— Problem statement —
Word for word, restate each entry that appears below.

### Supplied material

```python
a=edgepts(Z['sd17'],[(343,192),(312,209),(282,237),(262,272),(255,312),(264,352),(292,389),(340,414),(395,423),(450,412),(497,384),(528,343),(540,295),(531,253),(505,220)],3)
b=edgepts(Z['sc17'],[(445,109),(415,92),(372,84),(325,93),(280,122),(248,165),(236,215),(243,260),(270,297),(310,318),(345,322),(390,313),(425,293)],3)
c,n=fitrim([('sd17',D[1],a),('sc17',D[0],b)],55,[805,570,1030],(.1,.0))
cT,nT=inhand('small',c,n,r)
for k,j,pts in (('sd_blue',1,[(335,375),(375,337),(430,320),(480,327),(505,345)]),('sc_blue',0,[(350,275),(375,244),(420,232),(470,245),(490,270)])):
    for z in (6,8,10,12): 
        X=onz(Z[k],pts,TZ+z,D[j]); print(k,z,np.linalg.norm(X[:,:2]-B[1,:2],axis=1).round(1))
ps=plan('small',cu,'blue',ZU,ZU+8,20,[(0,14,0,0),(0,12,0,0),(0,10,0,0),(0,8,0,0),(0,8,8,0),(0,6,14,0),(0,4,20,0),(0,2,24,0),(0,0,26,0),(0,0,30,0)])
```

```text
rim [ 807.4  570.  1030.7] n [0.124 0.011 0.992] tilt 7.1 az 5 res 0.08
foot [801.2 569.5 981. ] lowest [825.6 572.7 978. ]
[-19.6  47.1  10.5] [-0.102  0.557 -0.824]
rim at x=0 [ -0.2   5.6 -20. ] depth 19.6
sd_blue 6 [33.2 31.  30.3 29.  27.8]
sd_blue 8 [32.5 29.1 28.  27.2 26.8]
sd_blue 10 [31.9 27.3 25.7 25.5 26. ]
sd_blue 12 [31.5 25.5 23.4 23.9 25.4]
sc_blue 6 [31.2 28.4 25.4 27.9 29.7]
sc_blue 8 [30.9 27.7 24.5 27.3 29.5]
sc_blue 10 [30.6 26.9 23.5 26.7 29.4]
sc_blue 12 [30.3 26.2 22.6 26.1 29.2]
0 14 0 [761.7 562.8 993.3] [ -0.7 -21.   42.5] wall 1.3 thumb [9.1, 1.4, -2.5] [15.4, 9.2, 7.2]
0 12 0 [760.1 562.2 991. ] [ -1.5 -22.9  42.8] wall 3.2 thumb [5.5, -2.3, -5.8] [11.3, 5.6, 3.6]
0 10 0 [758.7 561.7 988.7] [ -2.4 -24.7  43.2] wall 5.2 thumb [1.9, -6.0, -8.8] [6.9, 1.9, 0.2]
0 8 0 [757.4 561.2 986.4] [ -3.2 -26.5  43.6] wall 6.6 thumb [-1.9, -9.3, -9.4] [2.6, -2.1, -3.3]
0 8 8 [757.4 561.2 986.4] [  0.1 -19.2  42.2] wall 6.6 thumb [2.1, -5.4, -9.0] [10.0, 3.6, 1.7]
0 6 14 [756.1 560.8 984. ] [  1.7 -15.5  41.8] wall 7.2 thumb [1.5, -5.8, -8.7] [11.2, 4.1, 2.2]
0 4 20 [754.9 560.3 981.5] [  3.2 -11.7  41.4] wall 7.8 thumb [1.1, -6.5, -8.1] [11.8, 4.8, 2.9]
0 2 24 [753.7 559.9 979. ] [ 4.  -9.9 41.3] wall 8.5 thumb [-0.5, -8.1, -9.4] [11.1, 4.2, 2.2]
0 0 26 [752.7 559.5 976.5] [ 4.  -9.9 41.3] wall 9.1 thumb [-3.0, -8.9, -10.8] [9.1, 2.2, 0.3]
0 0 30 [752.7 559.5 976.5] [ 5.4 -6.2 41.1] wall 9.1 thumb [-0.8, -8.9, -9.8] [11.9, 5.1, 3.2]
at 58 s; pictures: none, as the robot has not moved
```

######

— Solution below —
```python
a=edgepts(Z['sd17'],[(343,192),(312,209),(282,237),(262,272),(255,312),(264,352),(292,389),(340,414),(395,423),(450,412),(497,384),(528,343),(540,295),(531,253),(505,220)],3)
b=edgepts(Z['sc17'],[(445,109),(415,92),(372,84),(325,93),(280,122),(248,165),(236,215),(243,260),(270,297),(310,318),(345,322),(390,313),(425,293)],3)
c,n=fitrim([('sd17',D[1],a),('sc17',D[0],b)],55,[805,570,1030],(.1,.0))
cT,nT=inhand('small',c,n,r)
for k,j,pts in (('sd_blue',1,[(335,375),(375,337),(430,320),(480,327),(505,345)]),('sc_blue',0,[(350,275),(375,244),(420,232),(470,245),(490,270)])):
    for z in (6,8,10,12): 
        X=onz(Z[k],pts,TZ+z,D[j]); print(k,z,np.linalg.norm(X[:,:2]-B[1,:2],axis=1).round(1))
ps=plan('small',cu,'blue',ZU,ZU+8,20,[(0,14,0,0),(0,12,0,0),(0,10,0,0),(0,8,0,0),(0,8,8,0),(0,6,14,0),(0,4,20,0),(0,2,24,0),(0,0,26,0),(0,0,30,0)])
```

```text
rim [ 807.4  570.  1030.7] n [0.124 0.011 0.992] tilt 7.1 az 5 res 0.08
foot [801.2 569.5 981. ] lowest [825.6 572.7 978. ]
[-19.6  47.1  10.5] [-0.102  0.557 -0.824]
rim at x=0 [ -0.2   5.6 -20. ] depth 19.6
sd_blue 6 [33.2 31.  30.3 29.  27.8]
sd_blue 8 [32.5 29.1 28.  27.2 26.8]
sd_blue 10 [31.9 27.3 25.7 25.5 26. ]
sd_blue 12 [31.5 25.5 23.4 23.9 25.4]
sc_blue 6 [31.2 28.4 25.4 27.9 29.7]
sc_blue 8 [30.9 27.7 24.5 27.3 29.5]
sc_blue 10 [30.6 26.9 23.5 26.7 29.4]
sc_blue 12 [30.3 26.2 22.6 26.1 29.2]
0 14 0 [761.7 562.8 993.3] [ -0.7 -21.   42.5] wall 1.3 thumb [9.1, 1.4, -2.5] [15.4, 9.2, 7.2]
0 12 0 [760.1 562.2 991. ] [ -1.5 -22.9  42.8] wall 3.2 thumb [5.5, -2.3, -5.8] [11.3, 5.6, 3.6]
0 10 0 [758.7 561.7 988.7] [ -2.4 -24.7  43.2] wall 5.2 thumb [1.9, -6.0, -8.8] [6.9, 1.9, 0.2]
0 8 0 [757.4 561.2 986.4] [ -3.2 -26.5  43.6] wall 6.6 thumb [-1.9, -9.3, -9.4] [2.6, -2.1, -3.3]
0 8 8 [757.4 561.2 986.4] [  0.1 -19.2  42.2] wall 6.6 thumb [2.1, -5.4, -9.0] [10.0, 3.6, 1.7]
0 6 14 [756.1 560.8 984. ] [  1.7 -15.5  41.8] wall 7.2 thumb [1.5, -5.8, -8.7] [11.2, 4.1, 2.2]
0 4 20 [754.9 560.3 981.5] [  3.2 -11.7  41.4] wall 7.8 thumb [1.1, -6.5, -8.1] [11.8, 4.8, 2.9]
0 2 24 [753.7 559.9 979. ] [ 4.  -9.9 41.3] wall 8.5 thumb [-0.5, -8.1, -9.4] [11.1, 4.2, 2.2]
0 0 26 [752.7 559.5 976.5] [ 4.  -9.9 41.3] wall 9.1 thumb [-3.0, -8.9, -10.8] [9.1, 2.2, 0.3]
0 0 30 [752.7 559.5 976.5] [ 5.4 -6.2 41.1] wall 9.1 thumb [-0.8, -8.9, -9.8] [11.9, 5.1, 3.2]
at 58 s; pictures: none, as the robot has not moved
```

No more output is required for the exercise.